Что это было? Видения, мучившие его по ночам, было невозможно описать. Вначале это была тьма, абсолютная, всепоглощающая, в которой не было ни проблеска света, ни намёка на звук, ничего, что можно было бы потрогать, обонять, ощутить хоть как-нибудь. Не было ничего, даже собственного тела не чувствовал  Авруцкий, да и нечего было чувствовать, поскольку и тела не было, и самого  Авруцкого тоже не было, но что-то ведь было, что-то, то ли сжавшееся до точки, то ли разлитое в этой тьме и само ставшее тьмою существовало, если осознавало эту тьму и боялось чего-то ещё более ужасного, хотя, казалось бы, чего ещё можно было бояться, когда это уже было небытием. Или предбытием,  и Авруцкий боялся того, что может произойти.
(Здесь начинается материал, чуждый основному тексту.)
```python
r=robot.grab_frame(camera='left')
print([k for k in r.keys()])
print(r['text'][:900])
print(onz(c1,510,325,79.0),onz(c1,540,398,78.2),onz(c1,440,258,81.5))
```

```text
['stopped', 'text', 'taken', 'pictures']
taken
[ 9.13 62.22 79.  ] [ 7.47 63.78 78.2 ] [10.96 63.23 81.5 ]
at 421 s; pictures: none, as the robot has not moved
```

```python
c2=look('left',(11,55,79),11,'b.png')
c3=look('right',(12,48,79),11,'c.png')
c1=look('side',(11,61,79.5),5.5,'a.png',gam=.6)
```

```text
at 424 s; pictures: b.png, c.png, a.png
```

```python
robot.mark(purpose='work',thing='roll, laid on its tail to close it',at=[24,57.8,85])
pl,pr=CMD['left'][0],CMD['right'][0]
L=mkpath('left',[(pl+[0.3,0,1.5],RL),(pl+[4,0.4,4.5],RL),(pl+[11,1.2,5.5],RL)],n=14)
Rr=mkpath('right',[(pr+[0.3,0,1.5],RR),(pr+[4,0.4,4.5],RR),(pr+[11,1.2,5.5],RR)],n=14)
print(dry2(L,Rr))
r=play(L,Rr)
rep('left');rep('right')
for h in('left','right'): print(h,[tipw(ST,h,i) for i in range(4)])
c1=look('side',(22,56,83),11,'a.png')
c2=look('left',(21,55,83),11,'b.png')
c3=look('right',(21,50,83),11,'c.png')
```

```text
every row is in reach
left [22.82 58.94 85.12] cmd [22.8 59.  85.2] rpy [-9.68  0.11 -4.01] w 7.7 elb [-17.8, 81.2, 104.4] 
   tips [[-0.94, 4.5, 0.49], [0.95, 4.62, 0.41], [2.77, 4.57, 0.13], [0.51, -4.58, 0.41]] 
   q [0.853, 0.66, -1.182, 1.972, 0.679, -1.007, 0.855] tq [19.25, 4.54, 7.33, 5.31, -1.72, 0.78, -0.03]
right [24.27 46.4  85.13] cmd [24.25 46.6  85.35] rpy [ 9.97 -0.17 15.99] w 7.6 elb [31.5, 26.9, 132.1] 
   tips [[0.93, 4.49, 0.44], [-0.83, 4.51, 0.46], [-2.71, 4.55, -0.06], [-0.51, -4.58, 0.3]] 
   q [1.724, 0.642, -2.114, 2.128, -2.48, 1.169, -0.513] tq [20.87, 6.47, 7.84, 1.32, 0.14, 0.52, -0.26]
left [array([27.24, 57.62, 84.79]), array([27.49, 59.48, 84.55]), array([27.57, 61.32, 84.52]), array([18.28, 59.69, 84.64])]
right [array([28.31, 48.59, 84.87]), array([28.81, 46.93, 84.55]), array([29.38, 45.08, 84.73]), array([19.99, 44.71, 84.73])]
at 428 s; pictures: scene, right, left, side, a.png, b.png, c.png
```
И вот, однажды, это случилось. Тьма не рассеялась, нет, но в ней начали сгущаться какие-то ещё более тёмные участки, они уплотнялись, двигались, приобретали какие-то контуры, объёмы; пространство начинало сжиматься, растягиваться, пульсировать и  Авруцкий чувствовал, что он и есть это пространство, тёмные объёмы сталкивались между собой, начинали кружиться, движение ускорялось, образовалась какая-то гигантская воронка, всасывающая тьму, и вдруг вспыхнул свет, страшный, обжигающий, беспощадный, невыносимый свет и вот тогда-то Авруцкий и завыл, правда, как выяснилось позже, завыл беззвучно.
Ему захотелось спрятаться, стать невидимым, нырнуть в спасительную тьму, но тьма рассеялась, и спасения не было. И в этом беспощадном свете  Авруцкий увидел себя и других и ужаснулся.
– И это называют спасением? – успел подумать он, теряя сознание. – Неужели, это?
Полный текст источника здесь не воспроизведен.